Para analizar la narrativa restaurativa del régimen habrá que hacer una breve digresión teológica-filosófica. Pueblo espiritual y creyente por idiosincrasia, aunque el materialismo haya querido borrarle la impronta, la muerte física del ser humano no es el final para la mayoría de los cubanos. Desde los valores cristianos hasta la religiosidad afrocubana, la muerte es solo un paso hacia la eternidad. Y sobre esa base del inconsciente colectivo es factible construir un discurso de inmortalidad, de ausencia presencia.

La pretensión epistemológica del comisariato comunista -un sistema de ideas que explica las cosas y le da coherencia - es que la gente crea en el retorno del espíritu del Finado en jefe; que su halito inmortal y peregrino, sobrevuele a los heraldos de la Continuidad y diga desde el Mas Alla lo que debe hacerse en el Mas Acá. No se trata de resucitarle. Eso solo compete a los clínicos y a Jesucristo con la hija de Jairo, o Lázaro, el hermano de María. Es pura y dura resurrección. Ahora es fácil comprender por qué el comunismo, como cualquier otro sistema totalitario, necesita obliterar, arrancar de cuajo las verdaderas religiones: ellos son la Religión. Ellos son Dios en la Tierra. Algo así como el Salvador. El ex Máximo Líder, no ha muerto: tiene “palabras de vida eterna”.

Ni con José Martí alguien se atrevió a tanto. Los verdaderos y desprejuiciados conocedores de su vida y obra saben bien que el Apóstol tuvo pifias, como cualquier ser humano. Se equivocó en valorar hombres y tiempos, y eso, en parte, le costó la vida. El descabellado propósito de los escribas involucionarios es presentar ante el ciudadano cubano desmemoriado al ex Máximo Líder como un hombre dechado de virtudes, incapaz de equivocarse, ejemplo para las futuras generaciones. Para muestra, una frase tan “chea” como esta: “Fue F… ese hombre gigante que iba al futuro y regresaba para contárnoslo” (Órgano Oficial, 12/3/2025).  

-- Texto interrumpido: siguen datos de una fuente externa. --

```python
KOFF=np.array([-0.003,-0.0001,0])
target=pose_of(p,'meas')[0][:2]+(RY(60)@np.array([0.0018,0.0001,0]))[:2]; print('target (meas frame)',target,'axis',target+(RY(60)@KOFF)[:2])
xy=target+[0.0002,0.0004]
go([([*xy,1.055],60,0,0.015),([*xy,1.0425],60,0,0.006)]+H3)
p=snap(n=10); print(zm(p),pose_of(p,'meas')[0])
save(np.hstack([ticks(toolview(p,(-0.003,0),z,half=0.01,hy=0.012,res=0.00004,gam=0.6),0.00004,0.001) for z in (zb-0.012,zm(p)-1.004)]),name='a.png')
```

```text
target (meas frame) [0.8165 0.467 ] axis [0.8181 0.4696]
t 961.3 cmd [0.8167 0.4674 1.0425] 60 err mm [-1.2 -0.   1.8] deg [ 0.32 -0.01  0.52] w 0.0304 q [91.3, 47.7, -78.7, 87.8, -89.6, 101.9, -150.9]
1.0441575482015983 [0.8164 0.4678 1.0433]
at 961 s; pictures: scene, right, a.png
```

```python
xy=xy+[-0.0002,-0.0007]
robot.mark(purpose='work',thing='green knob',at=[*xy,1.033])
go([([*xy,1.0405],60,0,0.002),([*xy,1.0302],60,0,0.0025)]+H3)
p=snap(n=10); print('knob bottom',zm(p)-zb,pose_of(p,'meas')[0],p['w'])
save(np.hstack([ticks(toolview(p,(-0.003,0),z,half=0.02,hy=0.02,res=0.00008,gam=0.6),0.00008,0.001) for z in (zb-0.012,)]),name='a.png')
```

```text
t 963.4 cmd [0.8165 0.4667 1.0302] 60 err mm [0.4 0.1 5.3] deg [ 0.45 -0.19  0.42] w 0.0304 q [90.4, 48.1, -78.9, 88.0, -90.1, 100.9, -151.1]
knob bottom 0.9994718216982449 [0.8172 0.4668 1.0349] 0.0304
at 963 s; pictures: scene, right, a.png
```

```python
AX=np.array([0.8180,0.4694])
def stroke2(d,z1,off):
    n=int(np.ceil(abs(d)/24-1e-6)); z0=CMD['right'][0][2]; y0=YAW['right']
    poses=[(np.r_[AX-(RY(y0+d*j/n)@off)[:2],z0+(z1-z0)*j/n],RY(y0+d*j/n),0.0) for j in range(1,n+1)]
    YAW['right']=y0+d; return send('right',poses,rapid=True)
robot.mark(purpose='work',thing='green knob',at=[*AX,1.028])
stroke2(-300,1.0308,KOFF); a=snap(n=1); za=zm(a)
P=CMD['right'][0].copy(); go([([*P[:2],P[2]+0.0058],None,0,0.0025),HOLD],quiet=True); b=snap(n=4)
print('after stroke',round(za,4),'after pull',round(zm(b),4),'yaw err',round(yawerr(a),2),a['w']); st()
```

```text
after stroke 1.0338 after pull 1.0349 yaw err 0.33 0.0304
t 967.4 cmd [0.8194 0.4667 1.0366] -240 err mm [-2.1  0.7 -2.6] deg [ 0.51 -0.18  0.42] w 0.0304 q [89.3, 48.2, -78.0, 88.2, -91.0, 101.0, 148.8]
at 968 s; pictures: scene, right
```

Pero todavía hay demasiada gente viva para opinar lo contrario. Debe ser una tarea hercúlea para los biógrafos hacer una compilación mínimamente racional de su legado. Cuando temerariamente incursionó en el periodismo con aquellas “reflexiones” que harían palidecer a Zumbado, Tom Wolfe podría haber dicho que no merecía la pena seguir escribiendo. En sus discursos kilométricos no existe una idea coherente, sino una megalomanía y disgregación de pensamientos clínicamente inclasificable. No hizo ningún aporte a la teoría marxistaleninista, a las corrientes económicas modernas, a la ciencia y la técnica, a la política internacional. Todo lo contrario. Su contribución podría resumirse en “sobrevivir formado lío”, o “ir contra la corriente”. No hubo actividad humana donde el Compañero en jefe metiera la mano y quedara en pie.

De esa manera no hay agua potable y nadie recuerda la llamada Voluntad Hidráulica, aquellas presas por doquier, ríos desviados y deforestación para sembrar “pangola”. No hay luz eléctrica y no se menciona la Revolución Energética, la inversión millonaria en los grupos electrógenos y los “módulos de cocción” en un país sin recursos petroleros. Tampoco hay azúcar y nadie habla de que desmanteló los ingenios. Nadie quiere prestarle un peso a La Habana, y se olvida del “principio ético”: la deuda externa es inmoral e impagable. En fin, la larga lista necesitaría varios volúmenes. 

El experimento continuista tiene una crisis enorme de valores y proyectos, precisamente porque el manual de sobrevivencia que el Difunto Líder dejó es eso, y nada más: amanecer al día siguiente. Si decimos que los continuistas no lo han intentado, imitándolo, mentiríamos. Allá va el Designado después del ciclón a prometer agua, y caminos, como su coterráneo Gerardo Machado, rodeado de guardaespaldas en uniformes verdeolivo -de paso también se ha puesto una banderita roja y negra sobre los hombros para darse legitimidad. Y por acá el rollizo ministro, casco blanco, mueca de disgusto, y la misma planta reparada la pasada semana.

La narrativa necrofílica ha llegado a un nivel de manicomio, y aún falta mucho por ver. Junto con la represión y la ausencia de “cambiar todo lo que debe ser cambiado”, el año que viene ya se anuncia como el Jubileo del Comandante. Jubileo es una vieja tradición cristiana para el encuentro y la renovación de la fe. Justamente lo que anuncian la Continuidad en la Isla: encuentro en la oscuridad -literal y metafórica- y la renovación del perdón de todos los pecados al Difunto Líder.